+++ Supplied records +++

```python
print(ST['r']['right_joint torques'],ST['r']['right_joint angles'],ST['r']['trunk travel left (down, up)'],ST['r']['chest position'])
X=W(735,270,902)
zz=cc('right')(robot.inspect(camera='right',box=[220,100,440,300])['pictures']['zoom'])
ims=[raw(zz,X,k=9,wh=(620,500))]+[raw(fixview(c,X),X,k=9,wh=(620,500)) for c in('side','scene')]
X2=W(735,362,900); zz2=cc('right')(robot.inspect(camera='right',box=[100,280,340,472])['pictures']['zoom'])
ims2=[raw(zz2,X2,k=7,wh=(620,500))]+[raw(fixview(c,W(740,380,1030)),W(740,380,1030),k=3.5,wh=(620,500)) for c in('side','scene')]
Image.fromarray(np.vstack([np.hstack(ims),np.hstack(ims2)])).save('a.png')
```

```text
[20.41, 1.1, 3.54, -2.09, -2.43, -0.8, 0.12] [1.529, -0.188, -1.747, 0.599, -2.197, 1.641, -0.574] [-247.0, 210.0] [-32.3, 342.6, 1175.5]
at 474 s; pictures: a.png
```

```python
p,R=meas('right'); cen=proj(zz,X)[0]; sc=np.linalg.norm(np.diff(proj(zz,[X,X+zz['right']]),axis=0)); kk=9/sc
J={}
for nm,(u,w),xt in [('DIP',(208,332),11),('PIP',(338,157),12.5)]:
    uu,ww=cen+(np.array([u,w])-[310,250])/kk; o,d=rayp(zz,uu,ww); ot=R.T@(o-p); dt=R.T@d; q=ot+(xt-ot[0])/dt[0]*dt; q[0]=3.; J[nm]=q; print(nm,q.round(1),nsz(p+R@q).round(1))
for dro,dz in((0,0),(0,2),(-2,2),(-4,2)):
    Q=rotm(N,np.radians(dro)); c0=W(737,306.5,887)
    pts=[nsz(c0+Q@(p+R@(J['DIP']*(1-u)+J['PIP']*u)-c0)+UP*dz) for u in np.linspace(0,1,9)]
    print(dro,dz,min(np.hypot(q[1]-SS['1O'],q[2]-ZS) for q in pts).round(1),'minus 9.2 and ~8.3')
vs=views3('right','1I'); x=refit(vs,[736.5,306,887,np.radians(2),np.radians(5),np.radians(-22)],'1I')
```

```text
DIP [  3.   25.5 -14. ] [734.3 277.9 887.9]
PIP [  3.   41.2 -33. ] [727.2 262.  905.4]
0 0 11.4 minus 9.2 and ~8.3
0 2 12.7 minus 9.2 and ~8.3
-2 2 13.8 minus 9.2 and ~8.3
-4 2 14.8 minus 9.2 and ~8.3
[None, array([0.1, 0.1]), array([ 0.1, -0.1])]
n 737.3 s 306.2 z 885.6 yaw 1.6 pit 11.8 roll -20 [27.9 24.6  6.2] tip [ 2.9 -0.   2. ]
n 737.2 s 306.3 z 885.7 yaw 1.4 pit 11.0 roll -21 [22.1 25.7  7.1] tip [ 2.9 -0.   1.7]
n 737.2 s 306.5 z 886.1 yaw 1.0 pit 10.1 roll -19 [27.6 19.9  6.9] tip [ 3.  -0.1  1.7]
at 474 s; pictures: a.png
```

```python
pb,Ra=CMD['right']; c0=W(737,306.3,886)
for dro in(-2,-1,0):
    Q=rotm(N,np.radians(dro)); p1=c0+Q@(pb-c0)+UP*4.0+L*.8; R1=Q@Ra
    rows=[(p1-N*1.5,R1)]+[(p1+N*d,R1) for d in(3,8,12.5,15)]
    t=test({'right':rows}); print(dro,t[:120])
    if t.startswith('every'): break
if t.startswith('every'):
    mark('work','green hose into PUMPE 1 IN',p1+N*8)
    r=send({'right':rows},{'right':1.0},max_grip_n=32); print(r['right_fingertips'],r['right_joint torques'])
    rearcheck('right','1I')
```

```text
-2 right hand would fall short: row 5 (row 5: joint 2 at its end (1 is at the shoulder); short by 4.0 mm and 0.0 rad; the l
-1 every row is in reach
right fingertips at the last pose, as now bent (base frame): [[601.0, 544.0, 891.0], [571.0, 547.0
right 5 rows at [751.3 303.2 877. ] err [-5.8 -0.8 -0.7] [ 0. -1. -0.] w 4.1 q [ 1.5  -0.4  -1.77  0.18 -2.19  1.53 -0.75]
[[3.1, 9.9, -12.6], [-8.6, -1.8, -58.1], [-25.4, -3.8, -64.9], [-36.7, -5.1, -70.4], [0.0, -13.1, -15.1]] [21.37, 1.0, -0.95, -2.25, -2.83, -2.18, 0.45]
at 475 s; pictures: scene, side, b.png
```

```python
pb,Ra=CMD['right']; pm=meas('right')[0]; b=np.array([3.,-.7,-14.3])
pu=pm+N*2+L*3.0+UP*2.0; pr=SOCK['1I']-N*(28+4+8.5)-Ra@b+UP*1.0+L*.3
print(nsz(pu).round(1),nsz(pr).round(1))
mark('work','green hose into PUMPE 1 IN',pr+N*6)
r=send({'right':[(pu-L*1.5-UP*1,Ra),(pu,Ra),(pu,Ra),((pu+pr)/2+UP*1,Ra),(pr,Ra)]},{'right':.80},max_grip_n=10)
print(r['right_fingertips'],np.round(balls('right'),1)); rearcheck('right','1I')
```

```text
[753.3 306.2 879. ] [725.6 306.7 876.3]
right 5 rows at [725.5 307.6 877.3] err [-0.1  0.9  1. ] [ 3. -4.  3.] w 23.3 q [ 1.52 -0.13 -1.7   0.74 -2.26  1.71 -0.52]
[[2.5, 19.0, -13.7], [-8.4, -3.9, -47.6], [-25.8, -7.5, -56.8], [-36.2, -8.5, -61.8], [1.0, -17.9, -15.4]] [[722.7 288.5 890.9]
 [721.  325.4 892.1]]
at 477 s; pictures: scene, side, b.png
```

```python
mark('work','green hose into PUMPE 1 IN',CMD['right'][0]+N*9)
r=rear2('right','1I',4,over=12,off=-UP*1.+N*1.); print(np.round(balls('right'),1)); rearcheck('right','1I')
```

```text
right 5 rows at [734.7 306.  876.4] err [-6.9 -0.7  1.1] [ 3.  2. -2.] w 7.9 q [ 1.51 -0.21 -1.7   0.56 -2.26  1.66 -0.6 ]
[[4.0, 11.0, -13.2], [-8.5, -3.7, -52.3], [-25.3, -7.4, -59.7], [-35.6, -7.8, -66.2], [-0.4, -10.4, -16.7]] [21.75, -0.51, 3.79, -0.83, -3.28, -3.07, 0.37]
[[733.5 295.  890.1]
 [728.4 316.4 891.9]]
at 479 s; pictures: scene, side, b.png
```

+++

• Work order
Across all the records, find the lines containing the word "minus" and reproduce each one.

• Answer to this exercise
    print(dro,dz,min(np.hypot(q[1]-SS['1O'],q[2]-ZS) for q in pts).round(1),'minus 9.2 and ~8.3')
0 0 11.4 minus 9.2 and ~8.3
0 2 12.7 minus 9.2 and ~8.3
-2 2 13.8 minus 9.2 and ~8.3
-4 2 14.8 minus 9.2 and ~8.3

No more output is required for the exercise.